The WHO taskforce which visited China has released its full report:
https://www.who.int/docs/default-so...na-joint-mission-on-covid-19-final-report.pdf
Really interesting. The main point: it can be contained by effective and proactive action to detect, diagnose and isolate cases.
- Transmission within households and via person-to-person contact, not though the air. Good! An explanation for why social isolation-type measures have been very effective for containment.
- No signs of transmission from children to adults. Good!
- Infection of HCW's appears to derive mainly from the same household setting, not from hospitals. Good!
- Asympotamtic cases appear to be very rare. Asymptomatic people testing positive generally went on to develop symptoms. Good!
- The same 80%+ "mild" symptoms as reported previously. "Severe" at 6% a tad higher than the previously reported 5%.
- Mean incubation period 5-6 days, range 1-14 days.
- Similar risk profile for severe cases as reported previously: older, prior health conditions; children rarely.
- CFR's in ground-zero Wuhan dramatically and quickly declining: started at 20%+, now down to 0.7% with evolving care standards. Kudos to China!
Chart illustrates:
- Among severe cases, 13% have died - much better than previous reports. One hospital reporting 26% of "severe" case recovered and 46% improved to "mild" or "moderate".

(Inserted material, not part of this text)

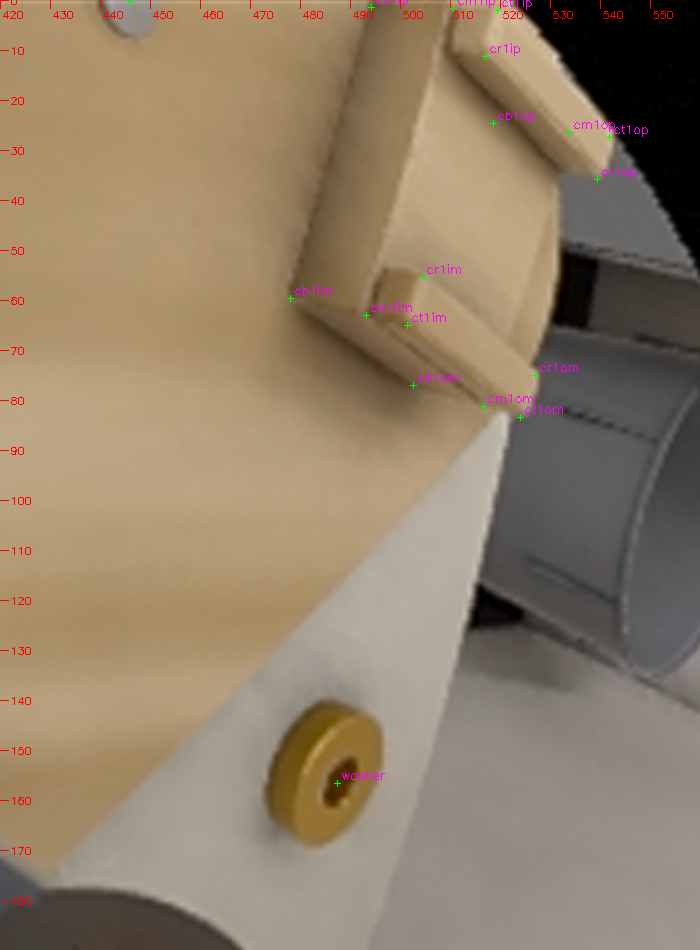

- Task Force says: "China has rolled out perhaps the most ambitious, agile and aggressive containment effort in history".
- "This decline in COVID cases across China is real" [2,478 new cases on the day just before the Task Force started, 409 on its last day.]
- Global community needs to get its act together and follow China's lead: extremely proactive surveillance, very rapid diagnosis and immediate isolation, rigorous tracking and quarantine of close contacts, exceptionally high population level of understanding and compliance.
- And it needs to do this quickly: the thing spreads "with astonishing speed".